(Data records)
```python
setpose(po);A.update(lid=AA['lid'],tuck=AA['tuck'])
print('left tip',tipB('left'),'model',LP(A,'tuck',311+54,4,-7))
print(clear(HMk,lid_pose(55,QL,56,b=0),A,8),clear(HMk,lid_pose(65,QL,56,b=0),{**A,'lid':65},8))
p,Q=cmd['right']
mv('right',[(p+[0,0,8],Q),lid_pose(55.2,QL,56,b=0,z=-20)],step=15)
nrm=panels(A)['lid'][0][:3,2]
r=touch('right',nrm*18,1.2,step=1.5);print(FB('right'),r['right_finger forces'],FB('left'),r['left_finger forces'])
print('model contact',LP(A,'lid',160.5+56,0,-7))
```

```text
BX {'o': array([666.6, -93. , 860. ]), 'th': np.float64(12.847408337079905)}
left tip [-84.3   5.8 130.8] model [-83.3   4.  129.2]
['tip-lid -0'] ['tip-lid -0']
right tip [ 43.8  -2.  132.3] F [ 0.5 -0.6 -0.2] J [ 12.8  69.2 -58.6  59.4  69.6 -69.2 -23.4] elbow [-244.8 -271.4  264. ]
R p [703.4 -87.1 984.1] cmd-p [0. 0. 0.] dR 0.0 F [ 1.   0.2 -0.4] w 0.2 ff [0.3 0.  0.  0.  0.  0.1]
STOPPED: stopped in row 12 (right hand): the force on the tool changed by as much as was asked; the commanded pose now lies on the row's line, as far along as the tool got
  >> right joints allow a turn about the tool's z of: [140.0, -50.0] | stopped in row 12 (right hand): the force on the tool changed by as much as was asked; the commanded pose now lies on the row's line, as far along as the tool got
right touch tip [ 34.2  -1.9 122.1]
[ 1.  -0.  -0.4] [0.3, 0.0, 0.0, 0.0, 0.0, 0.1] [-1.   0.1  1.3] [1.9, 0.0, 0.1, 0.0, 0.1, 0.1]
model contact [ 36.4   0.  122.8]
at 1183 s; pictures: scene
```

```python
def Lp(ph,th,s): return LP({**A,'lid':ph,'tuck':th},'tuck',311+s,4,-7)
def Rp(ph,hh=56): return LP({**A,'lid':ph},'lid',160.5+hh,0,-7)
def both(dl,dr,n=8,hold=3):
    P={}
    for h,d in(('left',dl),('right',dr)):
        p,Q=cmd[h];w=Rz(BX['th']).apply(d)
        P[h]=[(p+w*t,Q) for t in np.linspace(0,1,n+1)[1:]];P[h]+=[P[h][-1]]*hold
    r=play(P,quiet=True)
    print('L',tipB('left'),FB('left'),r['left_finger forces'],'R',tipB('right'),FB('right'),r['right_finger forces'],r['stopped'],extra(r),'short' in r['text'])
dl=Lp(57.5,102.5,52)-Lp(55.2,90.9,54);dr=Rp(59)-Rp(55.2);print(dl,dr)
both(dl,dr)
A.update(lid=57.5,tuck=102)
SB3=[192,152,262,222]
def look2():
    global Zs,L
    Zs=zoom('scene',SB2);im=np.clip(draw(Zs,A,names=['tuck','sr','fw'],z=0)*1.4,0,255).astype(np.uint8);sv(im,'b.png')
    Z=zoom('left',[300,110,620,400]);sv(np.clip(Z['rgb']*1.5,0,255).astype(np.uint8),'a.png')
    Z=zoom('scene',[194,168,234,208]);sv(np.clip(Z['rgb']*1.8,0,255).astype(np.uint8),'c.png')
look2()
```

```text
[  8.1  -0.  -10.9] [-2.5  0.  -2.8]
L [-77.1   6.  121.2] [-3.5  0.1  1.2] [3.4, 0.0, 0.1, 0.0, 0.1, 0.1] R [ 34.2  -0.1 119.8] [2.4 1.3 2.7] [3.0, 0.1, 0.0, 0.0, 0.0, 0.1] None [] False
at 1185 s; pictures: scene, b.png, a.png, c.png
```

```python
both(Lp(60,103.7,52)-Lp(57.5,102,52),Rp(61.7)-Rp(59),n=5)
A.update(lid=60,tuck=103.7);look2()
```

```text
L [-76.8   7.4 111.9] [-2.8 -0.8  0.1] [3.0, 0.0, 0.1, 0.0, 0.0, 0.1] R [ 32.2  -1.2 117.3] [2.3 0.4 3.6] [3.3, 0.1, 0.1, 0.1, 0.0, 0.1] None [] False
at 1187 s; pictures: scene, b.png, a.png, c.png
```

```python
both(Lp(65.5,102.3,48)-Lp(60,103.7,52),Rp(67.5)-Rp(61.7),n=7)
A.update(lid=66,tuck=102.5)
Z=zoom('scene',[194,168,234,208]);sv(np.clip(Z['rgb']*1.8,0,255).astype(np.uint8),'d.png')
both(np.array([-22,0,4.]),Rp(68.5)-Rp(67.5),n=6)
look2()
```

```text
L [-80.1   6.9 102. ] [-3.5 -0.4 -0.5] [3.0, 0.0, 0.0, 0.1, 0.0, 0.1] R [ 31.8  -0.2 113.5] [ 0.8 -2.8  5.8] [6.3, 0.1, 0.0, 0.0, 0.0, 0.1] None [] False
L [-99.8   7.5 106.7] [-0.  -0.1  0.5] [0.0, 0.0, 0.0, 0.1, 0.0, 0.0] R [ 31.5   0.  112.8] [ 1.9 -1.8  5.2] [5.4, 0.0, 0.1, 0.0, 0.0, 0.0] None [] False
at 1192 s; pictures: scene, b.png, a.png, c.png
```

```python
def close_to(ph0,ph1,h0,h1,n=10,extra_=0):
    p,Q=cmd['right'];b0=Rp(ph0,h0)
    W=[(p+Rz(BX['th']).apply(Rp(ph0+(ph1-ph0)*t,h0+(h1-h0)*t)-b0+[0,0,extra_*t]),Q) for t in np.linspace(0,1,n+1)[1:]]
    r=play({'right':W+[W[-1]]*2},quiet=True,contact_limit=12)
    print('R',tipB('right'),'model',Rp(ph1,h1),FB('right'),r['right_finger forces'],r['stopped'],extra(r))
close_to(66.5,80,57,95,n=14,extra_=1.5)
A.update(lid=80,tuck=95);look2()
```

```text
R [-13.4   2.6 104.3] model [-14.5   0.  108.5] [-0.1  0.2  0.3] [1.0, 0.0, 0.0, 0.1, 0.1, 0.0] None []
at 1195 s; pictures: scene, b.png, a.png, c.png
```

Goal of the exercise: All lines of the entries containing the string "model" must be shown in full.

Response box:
print('left tip',tipB('left'),'model',LP(A,'tuck',311+54,4,-7))
print('model contact',LP(A,'lid',160.5+56,0,-7))
left tip [-84.3   5.8 130.8] model [-83.3   4.  129.2]
model contact [ 36.4   0.  122.8]
    print('R',tipB('right'),'model',Rp(ph1,h1),FB('right'),r['right_finger forces'],r['stopped'],extra(r))
R [-13.4   2.6 104.3] model [-14.5   0.  108.5] [-0.1  0.2  0.3] [1.0, 0.0, 0.0, 0.1, 0.1, 0.0] None []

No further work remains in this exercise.